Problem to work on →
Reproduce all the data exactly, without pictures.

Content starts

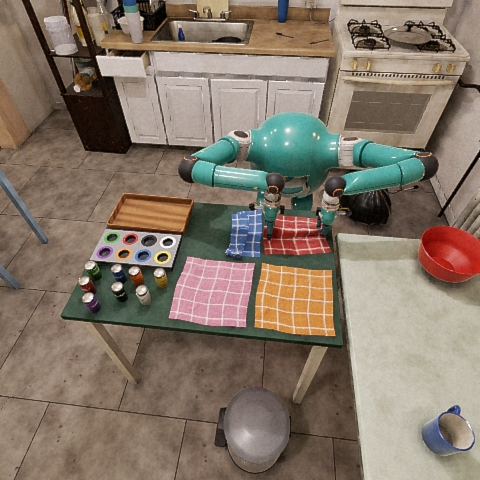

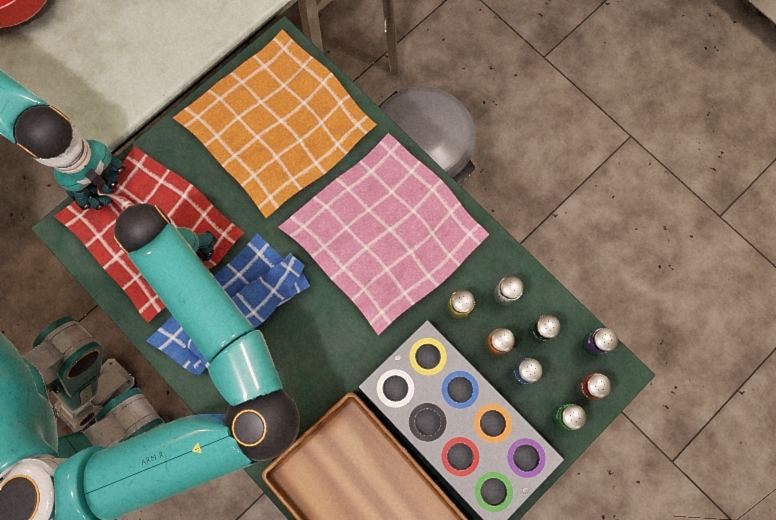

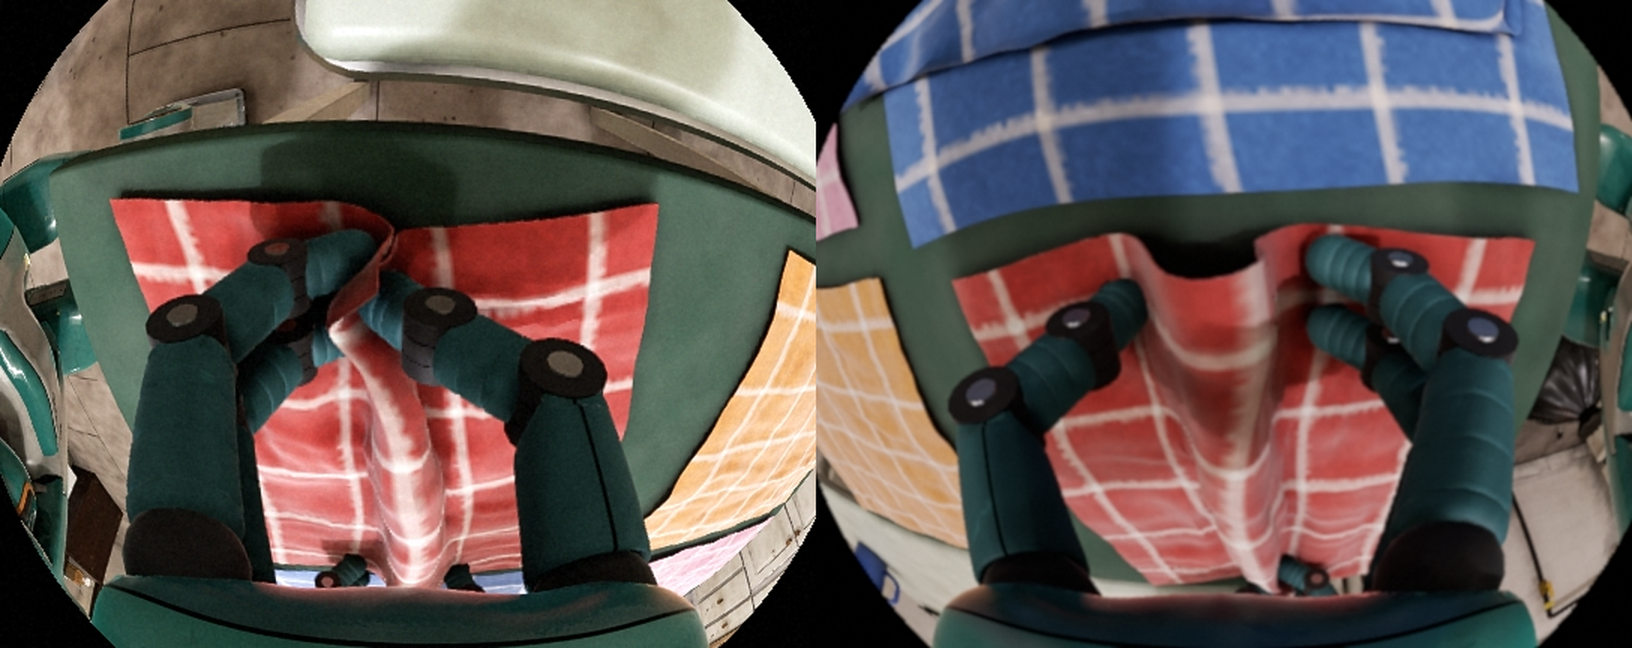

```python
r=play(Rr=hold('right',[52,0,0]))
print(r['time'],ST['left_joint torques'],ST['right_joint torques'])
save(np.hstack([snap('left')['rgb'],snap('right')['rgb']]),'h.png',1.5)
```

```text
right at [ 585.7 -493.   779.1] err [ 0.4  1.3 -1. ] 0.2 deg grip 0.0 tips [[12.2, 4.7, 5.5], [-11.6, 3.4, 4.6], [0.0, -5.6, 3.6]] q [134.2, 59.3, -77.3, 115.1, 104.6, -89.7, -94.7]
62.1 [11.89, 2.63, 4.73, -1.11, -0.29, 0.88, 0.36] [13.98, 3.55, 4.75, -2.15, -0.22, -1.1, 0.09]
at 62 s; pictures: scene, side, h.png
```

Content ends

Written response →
```python
r=play(Rr=hold('right',[52,0,0]))
print(r['time'],ST['left_joint torques'],ST['right_joint torques'])
save(np.hstack([snap('left')['rgb'],snap('right')['rgb']]),'h.png',1.5)
```

```text
right at [ 585.7 -493.   779.1] err [ 0.4  1.3 -1. ] 0.2 deg grip 0.0 tips [[12.2, 4.7, 5.5], [-11.6, 3.4, 4.6], [0.0, -5.6, 3.6]] q [134.2, 59.3, -77.3, 115.1, 104.6, -89.7, -94.7]
62.1 [11.89, 2.63, 4.73, -1.11, -0.29, 0.88, 0.36] [13.98, 3.55, 4.75, -2.15, -0.22, -1.1, 0.09]
at 62 s; pictures: scene, side, h.png
```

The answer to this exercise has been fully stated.